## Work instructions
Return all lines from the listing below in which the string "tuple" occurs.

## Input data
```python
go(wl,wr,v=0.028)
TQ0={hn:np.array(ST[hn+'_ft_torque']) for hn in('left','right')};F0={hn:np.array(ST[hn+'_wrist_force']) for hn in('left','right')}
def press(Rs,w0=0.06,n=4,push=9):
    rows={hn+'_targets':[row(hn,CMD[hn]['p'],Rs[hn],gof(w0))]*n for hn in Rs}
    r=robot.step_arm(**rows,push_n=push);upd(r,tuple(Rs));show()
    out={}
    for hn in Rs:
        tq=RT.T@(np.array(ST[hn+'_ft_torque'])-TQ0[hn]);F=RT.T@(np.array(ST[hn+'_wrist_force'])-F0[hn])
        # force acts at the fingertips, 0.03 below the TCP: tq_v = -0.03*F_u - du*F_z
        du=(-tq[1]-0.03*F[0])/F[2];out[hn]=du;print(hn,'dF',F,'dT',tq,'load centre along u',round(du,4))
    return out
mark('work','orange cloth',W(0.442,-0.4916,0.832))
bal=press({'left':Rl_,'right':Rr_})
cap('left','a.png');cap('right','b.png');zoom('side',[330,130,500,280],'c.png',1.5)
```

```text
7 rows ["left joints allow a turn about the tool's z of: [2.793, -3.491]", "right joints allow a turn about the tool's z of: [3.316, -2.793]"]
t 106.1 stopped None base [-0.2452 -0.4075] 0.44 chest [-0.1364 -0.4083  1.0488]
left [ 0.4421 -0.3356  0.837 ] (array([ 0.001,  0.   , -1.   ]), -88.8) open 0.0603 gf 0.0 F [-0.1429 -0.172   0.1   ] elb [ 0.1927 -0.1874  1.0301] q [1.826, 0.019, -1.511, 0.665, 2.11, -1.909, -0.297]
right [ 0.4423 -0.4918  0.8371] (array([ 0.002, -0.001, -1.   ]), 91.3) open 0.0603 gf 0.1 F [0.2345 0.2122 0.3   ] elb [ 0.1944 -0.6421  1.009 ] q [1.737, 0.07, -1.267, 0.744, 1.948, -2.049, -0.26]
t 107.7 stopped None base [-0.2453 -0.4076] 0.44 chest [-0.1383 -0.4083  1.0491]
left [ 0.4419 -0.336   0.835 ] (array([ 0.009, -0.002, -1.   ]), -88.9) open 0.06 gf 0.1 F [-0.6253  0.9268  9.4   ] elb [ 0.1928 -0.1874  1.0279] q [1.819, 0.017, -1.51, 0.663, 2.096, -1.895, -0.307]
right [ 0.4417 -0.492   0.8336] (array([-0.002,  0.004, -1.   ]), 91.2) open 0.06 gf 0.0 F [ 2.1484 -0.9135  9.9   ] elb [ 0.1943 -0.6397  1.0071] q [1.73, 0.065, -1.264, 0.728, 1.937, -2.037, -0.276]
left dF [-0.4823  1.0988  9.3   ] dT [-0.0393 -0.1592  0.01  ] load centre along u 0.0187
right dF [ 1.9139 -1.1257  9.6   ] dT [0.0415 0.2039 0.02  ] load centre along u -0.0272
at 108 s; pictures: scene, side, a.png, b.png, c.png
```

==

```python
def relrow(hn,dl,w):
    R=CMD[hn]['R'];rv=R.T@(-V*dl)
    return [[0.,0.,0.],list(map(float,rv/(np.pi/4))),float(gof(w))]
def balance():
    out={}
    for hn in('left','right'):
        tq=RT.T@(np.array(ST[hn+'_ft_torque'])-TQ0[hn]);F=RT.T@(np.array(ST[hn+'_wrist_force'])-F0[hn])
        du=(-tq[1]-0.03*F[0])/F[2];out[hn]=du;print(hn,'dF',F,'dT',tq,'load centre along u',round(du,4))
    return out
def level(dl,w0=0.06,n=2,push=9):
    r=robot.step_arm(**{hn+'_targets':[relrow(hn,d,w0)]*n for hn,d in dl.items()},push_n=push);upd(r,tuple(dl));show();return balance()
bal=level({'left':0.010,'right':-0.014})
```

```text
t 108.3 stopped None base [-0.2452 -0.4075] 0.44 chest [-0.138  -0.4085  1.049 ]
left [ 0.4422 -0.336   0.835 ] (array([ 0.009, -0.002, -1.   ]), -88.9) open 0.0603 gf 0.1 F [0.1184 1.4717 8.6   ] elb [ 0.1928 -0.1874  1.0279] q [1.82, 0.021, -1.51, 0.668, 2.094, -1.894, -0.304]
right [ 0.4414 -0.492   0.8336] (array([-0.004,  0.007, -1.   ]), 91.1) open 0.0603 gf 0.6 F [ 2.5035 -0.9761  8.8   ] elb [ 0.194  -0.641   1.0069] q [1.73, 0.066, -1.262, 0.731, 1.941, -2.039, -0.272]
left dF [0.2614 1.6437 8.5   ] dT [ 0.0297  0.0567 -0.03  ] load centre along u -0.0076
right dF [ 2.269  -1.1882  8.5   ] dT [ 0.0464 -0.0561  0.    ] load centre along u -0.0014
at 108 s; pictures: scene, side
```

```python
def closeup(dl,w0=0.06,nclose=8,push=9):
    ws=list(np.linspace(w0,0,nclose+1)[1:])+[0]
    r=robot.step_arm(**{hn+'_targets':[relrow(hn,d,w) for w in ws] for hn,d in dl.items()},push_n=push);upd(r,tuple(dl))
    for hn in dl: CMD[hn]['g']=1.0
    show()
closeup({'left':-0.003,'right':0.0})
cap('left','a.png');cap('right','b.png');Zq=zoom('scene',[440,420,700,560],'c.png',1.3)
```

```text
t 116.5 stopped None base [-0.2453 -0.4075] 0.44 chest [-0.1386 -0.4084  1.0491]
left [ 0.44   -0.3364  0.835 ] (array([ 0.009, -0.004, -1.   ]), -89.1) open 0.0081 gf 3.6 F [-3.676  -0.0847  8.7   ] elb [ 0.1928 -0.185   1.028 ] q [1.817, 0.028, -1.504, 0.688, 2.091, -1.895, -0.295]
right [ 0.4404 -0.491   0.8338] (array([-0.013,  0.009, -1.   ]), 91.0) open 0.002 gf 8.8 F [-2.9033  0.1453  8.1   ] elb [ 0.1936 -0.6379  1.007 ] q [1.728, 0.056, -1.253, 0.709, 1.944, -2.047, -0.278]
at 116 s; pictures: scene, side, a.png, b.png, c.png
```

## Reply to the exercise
    r=robot.step_arm(**rows,push_n=push);upd(r,tuple(Rs));show()
    r=robot.step_arm(**{hn+'_targets':[relrow(hn,d,w0)]*n for hn,d in dl.items()},push_n=push);upd(r,tuple(dl));show();return balance()
    r=robot.step_arm(**{hn+'_targets':[relrow(hn,d,w) for w in ws] for hn,d in dl.items()},push_n=push);upd(r,tuple(dl))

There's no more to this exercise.